Honden blaften, tusschen de menigte, zeker tegen den beer.
- De honden blaffen! riep Aristomenes. Zij voelen, dat Hekate zweeft in de lucht! Zij blaffen, omdat de maan rijst! Crito en Chremes, voert mij naar binnen! Ik ben moê, ik ben ziek; helaas, ik ben lam: ik wil rusten, ik wil rusten gaan!
Crito en Chremes hielpen den zieke op, steunden hem, voerden hem binnen in àl zijn doeken en dekens.
- Hoe heet je? vroeg ik.
- Demea, heer! zeide het meisje.
- Je pijl, zeide ik; is geschoten in den appel, maar dieper nog elders.
- Waar dan, heer?
- In mijn hart.
- Heer, ge schertst: ik ben maar een kind van de straat, gij een prins.
- Neen, geén prins; ik rèis, in purper en parels. Wil je mij niet, Demea, bezoeken, deez' nacht, in mijn wagen, die wacht voor de deur hier, ter zij van het huis...?
- Heer, thàns moet ik dansen...
En zij danste met de beide andere meisjes. De vier jongens kronkelden steeds als Hermes-caduceeën, en buitelden als wielen, om en om. En de twee mannen met den beer speelden, als in het theater, een klein mimus-spel van drie personen. Toen bevrijdden zij den beer van den muilkorf en er was ontroering van schrik tusschen de menigte. Maar de mannen klommen den muur op voor ons en heschen den beer op den muur. En op den muur danste de beer met een stok in zijn pooten en de mannen dansten met hem.
Een luik in de herberg werd open gestooten en Aristomenes riep mij toe:
- Hoed u, Charmides, voor Thessalië!
| |
| |
- Kennen jullie Thessalië? vroeg ik de drie meisjes nu; ik wist bijna niet op wie van drieën ik het meeste verliefd was: zij waren alle drie allerliefst; donker van tint en haren, jong krachtig van leden, verrieden zij, dwaalsters over de wereld, haar Egyptische afkomst.
- Ja, heer, antwoordden zij alle drie en voegden er om beurten aan toe:
- Maar ons, arme kunstenmaaksters...
- Doen de heksen...
- Neen, de heksen geén kwaad...
- Charmides! riep uit zijn raam de zieke; hoed u!

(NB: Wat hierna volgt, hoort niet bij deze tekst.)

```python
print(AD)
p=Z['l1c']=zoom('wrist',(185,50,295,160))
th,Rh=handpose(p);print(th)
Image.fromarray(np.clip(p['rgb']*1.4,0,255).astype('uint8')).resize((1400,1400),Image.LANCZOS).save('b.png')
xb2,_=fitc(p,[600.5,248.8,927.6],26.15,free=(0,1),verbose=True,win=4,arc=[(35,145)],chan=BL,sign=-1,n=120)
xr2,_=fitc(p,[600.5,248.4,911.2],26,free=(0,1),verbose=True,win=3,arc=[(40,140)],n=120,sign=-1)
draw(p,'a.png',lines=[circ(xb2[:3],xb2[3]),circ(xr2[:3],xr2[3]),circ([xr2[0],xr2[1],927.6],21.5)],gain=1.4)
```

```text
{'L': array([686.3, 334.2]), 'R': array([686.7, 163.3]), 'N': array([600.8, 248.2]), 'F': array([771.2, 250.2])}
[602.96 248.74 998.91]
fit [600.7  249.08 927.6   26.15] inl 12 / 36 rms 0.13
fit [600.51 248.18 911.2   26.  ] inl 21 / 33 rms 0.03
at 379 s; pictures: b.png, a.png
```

De Egyptische kunstenmaaksters zijn zelve heksen!
Maar de meisjes tolden lachende om elkaâr rond.
- Zijn jullie heksen? vroeg ik.
- Wij weten alleen liefdedrank te bereiden, maar meer heks zijn wij niet, heer...
En zij lachten en wij spraken over de liefde. Intusschen werden de flambouwen gedoofd; de menigte vervloeide in de nacht, de kunstenmakers met den beer verdwenen, de herberg werd gesloten. Ik bevond mij alleen op het plein. De verbrokkelde muur, waar de beer niet meer danste, teekende zich af tegen den afschijn der rijzende maan. Maar de wind blies luguber en de wolken dreven en de platane-bladeren ruizelden neêr en ik hoorde als kleine kindertjes klagen of er zieltjes zweefden door de nacht.
Ik naderde mijn wagen. Davus en de voerman rezen op van de treê.
- Heer, zeide Davus; de voerman wil niet naar Thessalië...
- Is hij bang? vroeg ik.
- Ja, heer, zei de voerman, bleek. Wij hebben te veel gehoord, van Thessalië, alleen reeds dezen enkelen avond. Ik keer morgen terug naar Argolis.
- Je bent de slaaf van mijn vader, zeide ik. Je bent mijn slaaf. Geeselen zal ik je laten, wanneer je weigert den wagen te mennen.
- Zoo laat mij dood geeselen, zeide de voerman. Maar ik men den wagen niet naar Thessalië...
| |
| |
Ik haalde mijn schouders op.
- Ga nu slapen, zeide ik. Gaat slapen, allebei. Morgen brengt de Dageraad nieuwen raad.
Zij zouden voor in den wagen slapen. Zij sliepen dadelijk. Ik, in den ruimen wagen, strekte mij op kussens ter ruste. Maar sliep niet. Mijn slapen bonsden. Ik zag den driesprong der wegen en het beeld van Hekate, wier drie hoofden af lieten van den romp en toen drie heksen werden.
Langs den wagen sloop in den flauwen maneschijn een schim. Ik keek uit.
- Heer! fluisterde Fotis. Uw beide slaven slapen... Daarom kom ik u waarschuwen, dat, zoo gij naar Thessalië gaat, gij goed doet een talisman om uw hals te dragen...
- Kom binnen, noodde ik Fotis. Kom in den wagen en waarschuw mij beter...
Om den wagen ruischte geheimzinnig de wind en vielen de platane-bladeren en Davus en de voerman snurkten... Voor het herbergje rammelde telkens het uithangbord: in de pythia.